The Middle Ages saw a rise in popularity of games played annually at Shrovetide (before Lent) throughout England, particularly in London. The games played in England at this time may have arrived with the Roman occupation but there is little evidence to indicate this. Certainly the Romans played ball games, in particular harpastum. There is also one reference to ball games being played in southern Britain prior to the Norman Conquest. In the ninth century Nennius's Historia Brittonum tells that a group of boys were playing at ball (pilae ludus).[1] The origin of this account is either Southern England or Wales. References to a ball game played in northern France known as La Soule or Choule, in which the ball was propelled by hands, feet, and sticks,[2] date from the 12th century.[3]

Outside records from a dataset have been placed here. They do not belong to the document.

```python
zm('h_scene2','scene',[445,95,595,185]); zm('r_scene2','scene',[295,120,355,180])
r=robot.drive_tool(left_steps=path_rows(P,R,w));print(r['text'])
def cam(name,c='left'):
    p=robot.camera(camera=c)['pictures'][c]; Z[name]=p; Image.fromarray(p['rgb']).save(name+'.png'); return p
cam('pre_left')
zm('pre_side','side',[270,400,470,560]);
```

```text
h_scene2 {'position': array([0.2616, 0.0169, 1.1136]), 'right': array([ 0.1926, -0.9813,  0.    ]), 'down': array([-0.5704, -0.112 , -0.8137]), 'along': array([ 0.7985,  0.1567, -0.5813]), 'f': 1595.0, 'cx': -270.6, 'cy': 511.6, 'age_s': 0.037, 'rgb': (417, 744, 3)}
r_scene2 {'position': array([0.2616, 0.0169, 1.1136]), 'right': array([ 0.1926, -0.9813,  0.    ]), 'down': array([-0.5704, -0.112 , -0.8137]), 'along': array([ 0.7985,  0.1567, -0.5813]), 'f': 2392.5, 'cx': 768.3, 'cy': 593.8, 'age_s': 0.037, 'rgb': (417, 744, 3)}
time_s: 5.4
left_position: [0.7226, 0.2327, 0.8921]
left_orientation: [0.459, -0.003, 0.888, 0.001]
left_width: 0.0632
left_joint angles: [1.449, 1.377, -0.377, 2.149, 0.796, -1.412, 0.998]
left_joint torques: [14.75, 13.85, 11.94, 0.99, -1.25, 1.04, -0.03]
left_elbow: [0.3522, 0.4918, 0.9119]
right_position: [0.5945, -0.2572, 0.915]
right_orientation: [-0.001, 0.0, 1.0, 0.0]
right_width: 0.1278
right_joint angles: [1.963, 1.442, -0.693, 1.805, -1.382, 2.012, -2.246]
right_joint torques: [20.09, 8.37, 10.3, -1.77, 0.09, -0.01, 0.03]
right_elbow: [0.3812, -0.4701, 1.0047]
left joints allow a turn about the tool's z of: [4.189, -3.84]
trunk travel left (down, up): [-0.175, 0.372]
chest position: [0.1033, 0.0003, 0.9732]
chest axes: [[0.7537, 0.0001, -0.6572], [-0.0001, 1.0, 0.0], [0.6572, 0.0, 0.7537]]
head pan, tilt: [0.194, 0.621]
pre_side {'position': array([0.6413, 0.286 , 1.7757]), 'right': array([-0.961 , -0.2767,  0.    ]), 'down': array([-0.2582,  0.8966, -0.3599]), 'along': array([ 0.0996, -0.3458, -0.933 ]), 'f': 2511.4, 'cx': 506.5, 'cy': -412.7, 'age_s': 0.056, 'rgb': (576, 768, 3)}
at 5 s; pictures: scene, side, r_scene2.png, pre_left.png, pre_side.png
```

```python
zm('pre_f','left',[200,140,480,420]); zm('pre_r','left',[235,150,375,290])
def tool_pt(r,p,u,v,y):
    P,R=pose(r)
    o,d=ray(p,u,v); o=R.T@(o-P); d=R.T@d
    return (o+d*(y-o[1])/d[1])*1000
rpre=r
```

These archaic forms of football, typically classified as mob football, would be played in towns and villages, involving an unlimited number of players on opposing teams, who would clash in a heaving mass of people struggling to drag an inflated pig's bladder by any means possible to markers at each end of a town. By some accounts, in some such events any means could be used to move the ball towards the goal, as long as it did not lead to manslaughter or murder.[4] These antiquated games went into sharp decline in the 19th century when the Highway Act 1835 was passed banning the playing of football on public highways.[5] In spite of this, games continued to be played in some parts of the United Kingdom and still survive in a number of towns, notably the Ba game played at Christmas and New Year at Kirkwall in the Orkney Islands of Scotland,[6] Uppies and Downies over Easter at Workington in Cumbria, and the Royal Shrovetide Football Match on Shrove Tuesday and Ash Wednesday at Ashbourne in Derbyshire, England.[7]

Few images of medieval football survive. One wooden misericord carving (photo below right) from the early fourteenth century at Gloucester Cathedral, England, clearly shows two young men running vigorously towards each other with a ball in mid-air between them. There is a hint that the players may be using their hands to strike the ball. A second medieval image in the British Museum, London clearly shows a group of men with a large ball on the ground. The ball clearly has a seam where leather has been sewn together. It is unclear exactly what is happening in this set of three images, although the last image appears to show a man with a broken arm. It is likely that this image highlights the dangers of some medieval football games.[8]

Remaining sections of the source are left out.